Dzień po masakrze – kanadyjska inflacja na deser

Choć wczorajsze publikacje ekonomiczne naprawdę mogły wywołać chaos – co zresztą uczyniły – dzisiejszy kalendarz jest raczej spokojny. Musimy zadowolić kanadyjską inflacją CPI, w przypadku której analitycy spodziewają się przyspieszenia.

Kanadyjska inflacja bazowa CPI

Mówi się, że ceny konsumenckie w lipcu ponownie wzrosły o 0,2% m/m – inflacja CPI powinna zatem wzrosnąć do 2,8% r/r. Wzrost cen nieuwzględniający najbardziej zmiennych komponentów ma przyspieszyć do 1,6% w stosunku do lipca 2010 r. (czerwcowa inflacja r/r wyniosła 1,3%).

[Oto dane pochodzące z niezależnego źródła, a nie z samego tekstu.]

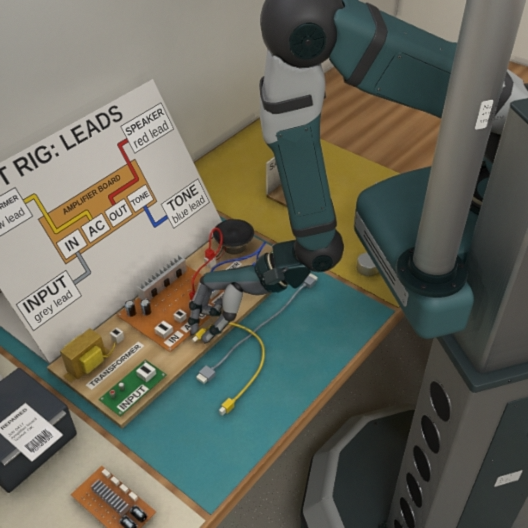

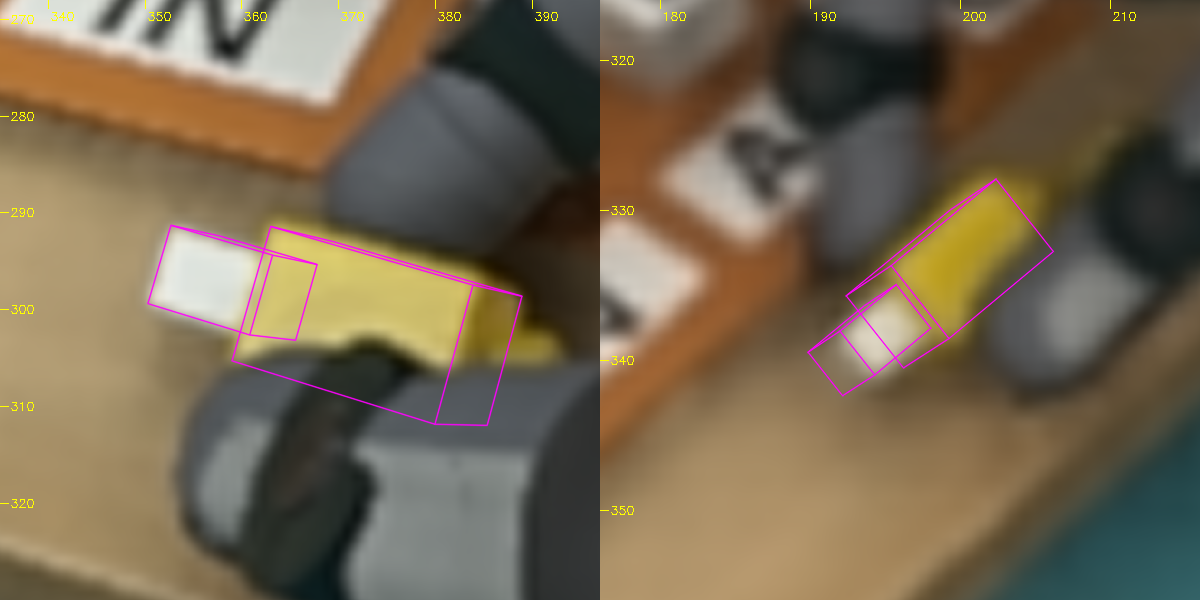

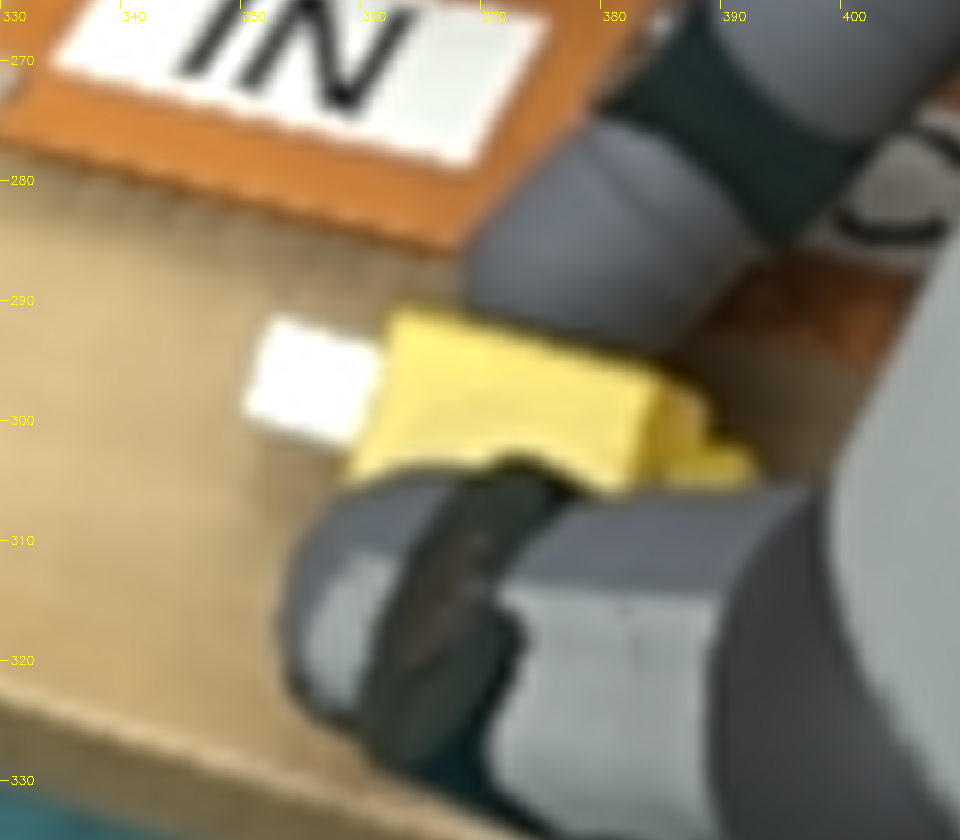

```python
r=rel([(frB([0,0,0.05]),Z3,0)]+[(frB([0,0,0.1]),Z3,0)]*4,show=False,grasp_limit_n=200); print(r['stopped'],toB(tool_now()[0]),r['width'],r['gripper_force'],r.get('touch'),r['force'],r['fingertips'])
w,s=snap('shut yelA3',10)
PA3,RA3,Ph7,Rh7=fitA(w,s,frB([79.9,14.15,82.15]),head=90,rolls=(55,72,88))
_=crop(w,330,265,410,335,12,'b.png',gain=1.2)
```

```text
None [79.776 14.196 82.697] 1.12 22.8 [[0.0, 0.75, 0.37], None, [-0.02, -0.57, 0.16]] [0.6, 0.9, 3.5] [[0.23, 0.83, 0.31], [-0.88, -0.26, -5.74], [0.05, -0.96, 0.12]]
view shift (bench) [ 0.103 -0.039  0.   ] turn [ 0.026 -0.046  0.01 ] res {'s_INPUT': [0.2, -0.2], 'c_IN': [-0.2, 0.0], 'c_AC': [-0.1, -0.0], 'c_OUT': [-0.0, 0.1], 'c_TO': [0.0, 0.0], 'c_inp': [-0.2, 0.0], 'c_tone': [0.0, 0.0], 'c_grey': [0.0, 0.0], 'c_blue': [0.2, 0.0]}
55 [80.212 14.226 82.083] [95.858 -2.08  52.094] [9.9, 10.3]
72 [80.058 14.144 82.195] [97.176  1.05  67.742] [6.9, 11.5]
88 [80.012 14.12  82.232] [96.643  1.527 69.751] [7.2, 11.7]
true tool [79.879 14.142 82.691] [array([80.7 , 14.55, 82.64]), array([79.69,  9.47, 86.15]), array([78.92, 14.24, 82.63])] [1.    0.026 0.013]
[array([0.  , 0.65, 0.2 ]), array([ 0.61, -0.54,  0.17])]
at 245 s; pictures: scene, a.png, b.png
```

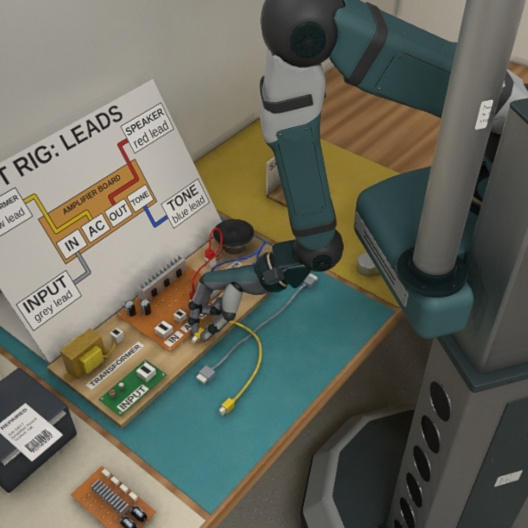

Gubernator Banku Kanady przyznał już tymczasem, że w krótkim terminie inflacja najprawdopodobniej utrzyma się powyżej górnego limitu wyznaczonej przez Bank strefy komfortu na poziomie 3%, jednak na razie nie można liczyć na podniesienie stóp (ostatnią podwyżkę mieliśmy we wrześniu 2010 r.), ponieważ obawy związane ze światowym wzrostem gospodarczym przeważają nad presją inflacyjną.